2016年は「男気伝授」の年になる。広島黒田博樹投手(40)が新年の誓いを口にした。昨年12月に下した現役続行の決断には、新たな使命が加わることを承知。あと7勝とせまる日米通算200勝はあくまでも優勝への通過点。チームを強くするために、後輩たちに伝えていかなければいけないものがある。復帰2年目の今季、黒田はまた違う男気を見せてくれそうだ。

 現役続行か、引退か-。15年シーズン終了後、黒田が悩みに悩み抜いた末に出した答えは、現役続行だった。今年2月に41歳を迎えるベテランには大きな重圧がかかる。だが、すべてを受け入れる覚悟はできている。

 「(広島で)エースと言われてからプレッシャーのないマウンドなんてほとんどなかった。米国であろうが日本であろうが、僕は常に100%のプレッシャーを感じてマウンドに上がっている。それは引退するまで背負わないといけないと思っている」

 退路は断った。揺れる気持ちだったのを、後輩たちに引き留められた。黒田とともに戦いたい、学びたいと願う言葉が男気の琴線に触れた。
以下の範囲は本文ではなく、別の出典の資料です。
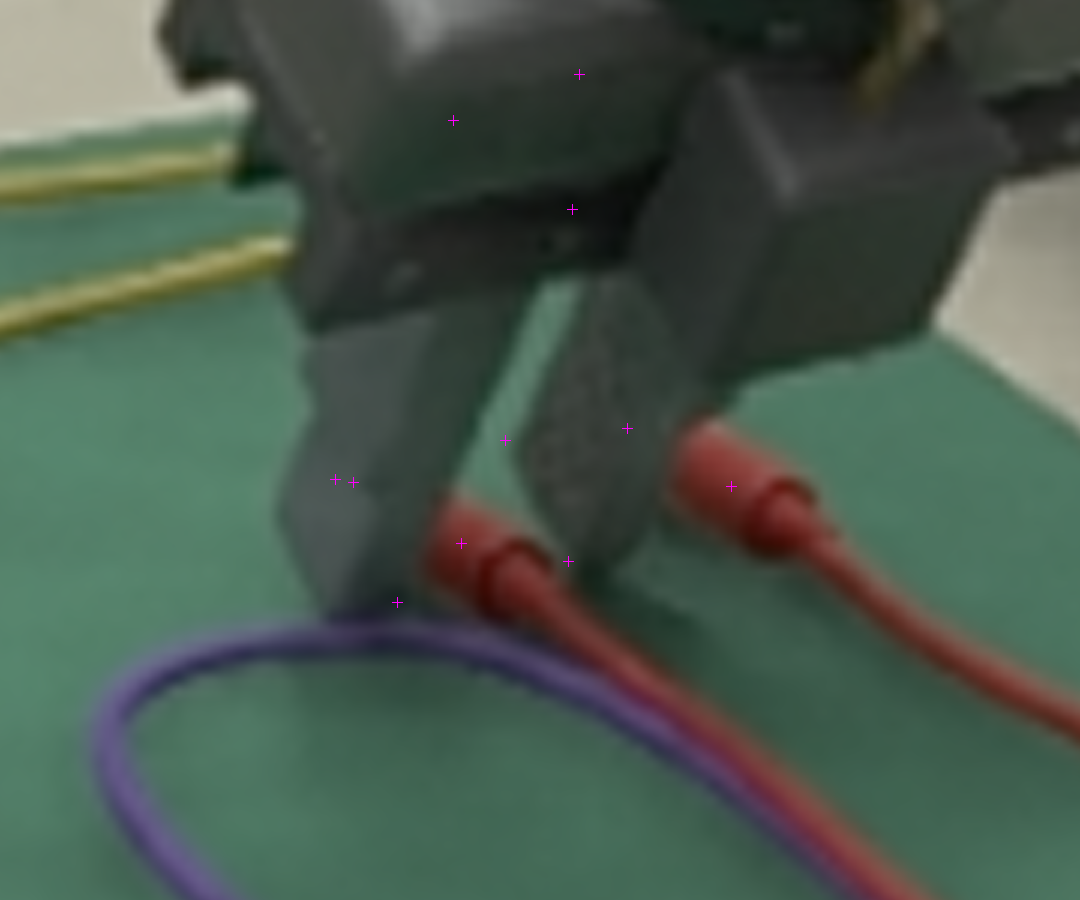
 「必要とされている部分を見せられると、振り切ってまで(やめる)というのは難しい。特にまだまだ伸びしろのある投手がたくさんいるので、少しでもプラスになるなら」

 昨季は福井や野村にアドバイスを送り、大瀬良にはツーシームを伝授した。自身8年ぶりの日本球界に適応する難しさを感じていたのも事実で、2年目の今年は「昨年よりは視野を広げて、伝えていけることは伝えていきたい」という。日米で培ってきた技を惜しみなく注いでいく。

 今年早々には前田がポスティング制度で大リーグに挑戦することが確実視される。だが、黒田は契約更改後「間違いなく優勝を目指せるチームになれる」と言い切った。
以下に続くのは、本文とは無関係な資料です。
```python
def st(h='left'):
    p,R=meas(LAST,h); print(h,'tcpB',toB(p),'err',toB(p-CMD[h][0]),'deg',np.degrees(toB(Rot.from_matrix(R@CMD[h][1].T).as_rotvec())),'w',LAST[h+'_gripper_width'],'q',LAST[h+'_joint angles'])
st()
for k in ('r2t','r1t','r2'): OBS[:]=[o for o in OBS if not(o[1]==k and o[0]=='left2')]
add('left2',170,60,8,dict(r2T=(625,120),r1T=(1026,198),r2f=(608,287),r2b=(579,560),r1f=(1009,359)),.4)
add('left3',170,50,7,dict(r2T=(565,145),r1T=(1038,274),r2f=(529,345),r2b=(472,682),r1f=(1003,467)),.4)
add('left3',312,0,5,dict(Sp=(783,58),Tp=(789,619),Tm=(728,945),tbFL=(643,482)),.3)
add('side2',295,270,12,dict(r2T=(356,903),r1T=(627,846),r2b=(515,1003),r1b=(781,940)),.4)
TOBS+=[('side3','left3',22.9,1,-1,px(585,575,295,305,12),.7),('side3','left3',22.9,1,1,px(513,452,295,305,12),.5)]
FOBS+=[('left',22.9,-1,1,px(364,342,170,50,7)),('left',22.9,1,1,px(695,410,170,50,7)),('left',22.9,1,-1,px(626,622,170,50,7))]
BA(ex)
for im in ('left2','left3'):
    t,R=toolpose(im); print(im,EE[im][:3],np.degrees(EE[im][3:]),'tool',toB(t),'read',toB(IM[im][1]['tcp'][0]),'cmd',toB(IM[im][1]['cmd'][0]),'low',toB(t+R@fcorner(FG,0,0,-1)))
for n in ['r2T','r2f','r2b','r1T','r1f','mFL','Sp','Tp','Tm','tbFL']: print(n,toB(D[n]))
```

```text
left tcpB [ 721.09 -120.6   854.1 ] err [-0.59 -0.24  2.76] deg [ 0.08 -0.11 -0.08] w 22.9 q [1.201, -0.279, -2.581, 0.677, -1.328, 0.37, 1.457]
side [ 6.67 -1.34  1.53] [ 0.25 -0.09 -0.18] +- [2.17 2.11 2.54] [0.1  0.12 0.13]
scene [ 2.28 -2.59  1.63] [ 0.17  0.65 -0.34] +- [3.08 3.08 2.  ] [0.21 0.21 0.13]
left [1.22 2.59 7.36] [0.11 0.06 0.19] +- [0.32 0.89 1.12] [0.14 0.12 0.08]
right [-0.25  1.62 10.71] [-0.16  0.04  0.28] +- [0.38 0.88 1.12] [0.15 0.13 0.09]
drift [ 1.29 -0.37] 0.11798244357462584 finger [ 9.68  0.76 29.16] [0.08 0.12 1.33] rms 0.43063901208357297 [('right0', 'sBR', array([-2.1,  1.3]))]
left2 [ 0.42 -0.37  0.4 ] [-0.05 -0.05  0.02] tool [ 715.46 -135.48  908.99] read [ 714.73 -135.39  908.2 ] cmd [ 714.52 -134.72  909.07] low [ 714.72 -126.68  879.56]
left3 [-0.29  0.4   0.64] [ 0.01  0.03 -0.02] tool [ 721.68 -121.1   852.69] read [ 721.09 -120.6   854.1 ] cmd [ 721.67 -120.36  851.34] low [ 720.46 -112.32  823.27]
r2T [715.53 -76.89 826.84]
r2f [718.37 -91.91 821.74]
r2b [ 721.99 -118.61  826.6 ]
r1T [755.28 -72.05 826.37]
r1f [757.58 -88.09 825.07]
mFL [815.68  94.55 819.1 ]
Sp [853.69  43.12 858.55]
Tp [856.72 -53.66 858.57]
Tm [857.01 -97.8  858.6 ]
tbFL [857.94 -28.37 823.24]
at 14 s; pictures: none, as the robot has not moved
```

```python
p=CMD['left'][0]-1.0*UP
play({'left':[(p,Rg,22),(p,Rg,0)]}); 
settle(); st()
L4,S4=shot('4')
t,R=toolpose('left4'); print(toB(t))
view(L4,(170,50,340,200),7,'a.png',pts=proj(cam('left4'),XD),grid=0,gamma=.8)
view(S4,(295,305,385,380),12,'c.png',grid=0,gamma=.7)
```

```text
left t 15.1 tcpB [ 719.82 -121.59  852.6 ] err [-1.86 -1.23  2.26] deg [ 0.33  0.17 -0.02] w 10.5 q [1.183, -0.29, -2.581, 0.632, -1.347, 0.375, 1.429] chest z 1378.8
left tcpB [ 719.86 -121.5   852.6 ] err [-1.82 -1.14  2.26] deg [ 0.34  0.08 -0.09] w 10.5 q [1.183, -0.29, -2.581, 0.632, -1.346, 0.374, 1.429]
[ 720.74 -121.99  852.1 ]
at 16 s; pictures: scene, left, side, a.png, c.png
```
 「選手が発奮材料にしてやるしかない。選手1人ひとりがどういう気持ちを持って今年を迎えたかが大事かなと思います」

 1年ともに戦ったチームに可能性を感じている。プロ20年目には日米通算200勝がかかる。

 「やるからにはそれなりの成績を残さないといけない。通過点というか、通過したい」

 北別府学以来、球団2人目となる大記録達成の先には、セ界の頂点が見えている。【前原淳】

 ◆黒田の現役続行VTR 15年10月7日の最終戦後に「自分の中では完全燃焼できた」と言葉を残し15日に米ロサンゼルスに渡った。11月27日に広島バッテリー会に参加し「一番は戦力にならないとダメ」と前向き発言。その3日後には「今年を超えるモチベーションを探すのは難しい」と再び引退をほのめかした。12月7日に広島市内で鈴木球団本部長と交渉。翌8日に電話で「やります」と現役続行の意思を伝えた。